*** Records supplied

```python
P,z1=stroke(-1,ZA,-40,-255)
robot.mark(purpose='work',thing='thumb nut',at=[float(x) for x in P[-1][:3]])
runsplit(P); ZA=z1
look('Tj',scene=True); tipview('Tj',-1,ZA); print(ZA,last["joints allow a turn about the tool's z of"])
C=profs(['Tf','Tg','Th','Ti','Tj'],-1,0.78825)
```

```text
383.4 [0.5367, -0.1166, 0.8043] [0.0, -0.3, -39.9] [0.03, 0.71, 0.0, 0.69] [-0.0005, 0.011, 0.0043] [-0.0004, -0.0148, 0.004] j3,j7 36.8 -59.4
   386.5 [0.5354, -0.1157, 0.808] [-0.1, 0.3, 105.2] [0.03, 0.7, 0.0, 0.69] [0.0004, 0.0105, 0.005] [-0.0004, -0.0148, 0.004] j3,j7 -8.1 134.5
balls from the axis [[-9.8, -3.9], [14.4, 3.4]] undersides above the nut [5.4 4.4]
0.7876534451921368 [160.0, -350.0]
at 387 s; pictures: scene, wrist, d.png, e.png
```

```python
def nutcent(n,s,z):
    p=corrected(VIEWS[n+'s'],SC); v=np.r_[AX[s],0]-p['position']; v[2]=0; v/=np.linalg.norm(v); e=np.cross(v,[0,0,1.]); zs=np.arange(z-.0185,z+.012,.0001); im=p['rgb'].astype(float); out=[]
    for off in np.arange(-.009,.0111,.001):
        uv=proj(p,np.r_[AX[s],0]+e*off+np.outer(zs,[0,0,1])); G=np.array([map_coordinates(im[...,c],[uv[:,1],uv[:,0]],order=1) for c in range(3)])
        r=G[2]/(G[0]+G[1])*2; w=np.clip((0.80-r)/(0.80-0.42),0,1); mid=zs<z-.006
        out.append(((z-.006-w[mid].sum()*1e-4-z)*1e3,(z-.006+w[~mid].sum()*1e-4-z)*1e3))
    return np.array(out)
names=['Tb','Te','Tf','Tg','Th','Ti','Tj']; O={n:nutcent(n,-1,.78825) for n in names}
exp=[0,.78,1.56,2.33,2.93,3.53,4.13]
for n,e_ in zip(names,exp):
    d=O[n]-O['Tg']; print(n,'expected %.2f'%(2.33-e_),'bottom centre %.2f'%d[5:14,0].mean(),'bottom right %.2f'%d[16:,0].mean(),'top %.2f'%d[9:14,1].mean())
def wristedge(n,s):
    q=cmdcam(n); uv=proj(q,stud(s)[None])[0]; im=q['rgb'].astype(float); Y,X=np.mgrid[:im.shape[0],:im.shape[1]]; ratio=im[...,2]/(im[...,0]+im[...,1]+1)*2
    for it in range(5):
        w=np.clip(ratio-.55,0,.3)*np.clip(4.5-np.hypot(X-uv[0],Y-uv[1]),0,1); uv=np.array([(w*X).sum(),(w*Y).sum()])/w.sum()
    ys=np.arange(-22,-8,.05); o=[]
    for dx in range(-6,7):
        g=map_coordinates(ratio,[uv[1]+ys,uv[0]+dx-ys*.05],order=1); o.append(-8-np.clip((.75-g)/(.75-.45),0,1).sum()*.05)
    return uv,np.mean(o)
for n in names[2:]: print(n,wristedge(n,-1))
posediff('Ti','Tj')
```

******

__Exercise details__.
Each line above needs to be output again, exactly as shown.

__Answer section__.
```python
P,z1=stroke(-1,ZA,-40,-255)
robot.mark(purpose='work',thing='thumb nut',at=[float(x) for x in P[-1][:3]])
runsplit(P); ZA=z1
look('Tj',scene=True); tipview('Tj',-1,ZA); print(ZA,last["joints allow a turn about the tool's z of"])
C=profs(['Tf','Tg','Th','Ti','Tj'],-1,0.78825)
```

```text
383.4 [0.5367, -0.1166, 0.8043] [0.0, -0.3, -39.9] [0.03, 0.71, 0.0, 0.69] [-0.0005, 0.011, 0.0043] [-0.0004, -0.0148, 0.004] j3,j7 36.8 -59.4
   386.5 [0.5354, -0.1157, 0.808] [-0.1, 0.3, 105.2] [0.03, 0.7, 0.0, 0.69] [0.0004, 0.0105, 0.005] [-0.0004, -0.0148, 0.004] j3,j7 -8.1 134.5
balls from the axis [[-9.8, -3.9], [14.4, 3.4]] undersides above the nut [5.4 4.4]
0.7876534451921368 [160.0, -350.0]
at 387 s; pictures: scene, wrist, d.png, e.png
```

```python
def nutcent(n,s,z):
    p=corrected(VIEWS[n+'s'],SC); v=np.r_[AX[s],0]-p['position']; v[2]=0; v/=np.linalg.norm(v); e=np.cross(v,[0,0,1.]); zs=np.arange(z-.0185,z+.012,.0001); im=p['rgb'].astype(float); out=[]
    for off in np.arange(-.009,.0111,.001):
        uv=proj(p,np.r_[AX[s],0]+e*off+np.outer(zs,[0,0,1])); G=np.array([map_coordinates(im[...,c],[uv[:,1],uv[:,0]],order=1) for c in range(3)])
        r=G[2]/(G[0]+G[1])*2; w=np.clip((0.80-r)/(0.80-0.42),0,1); mid=zs<z-.006
        out.append(((z-.006-w[mid].sum()*1e-4-z)*1e3,(z-.006+w[~mid].sum()*1e-4-z)*1e3))
    return np.array(out)
names=['Tb','Te','Tf','Tg','Th','Ti','Tj']; O={n:nutcent(n,-1,.78825) for n in names}
exp=[0,.78,1.56,2.33,2.93,3.53,4.13]
for n,e_ in zip(names,exp):
    d=O[n]-O['Tg']; print(n,'expected %.2f'%(2.33-e_),'bottom centre %.2f'%d[5:14,0].mean(),'bottom right %.2f'%d[16:,0].mean(),'top %.2f'%d[9:14,1].mean())
def wristedge(n,s):
    q=cmdcam(n); uv=proj(q,stud(s)[None])[0]; im=q['rgb'].astype(float); Y,X=np.mgrid[:im.shape[0],:im.shape[1]]; ratio=im[...,2]/(im[...,0]+im[...,1]+1)*2
    for it in range(5):
        w=np.clip(ratio-.55,0,.3)*np.clip(4.5-np.hypot(X-uv[0],Y-uv[1]),0,1); uv=np.array([(w*X).sum(),(w*Y).sum()])/w.sum()
    ys=np.arange(-22,-8,.05); o=[]
    for dx in range(-6,7):
        g=map_coordinates(ratio,[uv[1]+ys,uv[0]+dx-ys*.05],order=1); o.append(-8-np.clip((.75-g)/(.75-.45),0,1).sum()*.05)
    return uv,np.mean(o)
for n in names[2:]: print(n,wristedge(n,-1))
posediff('Ti','Tj')
```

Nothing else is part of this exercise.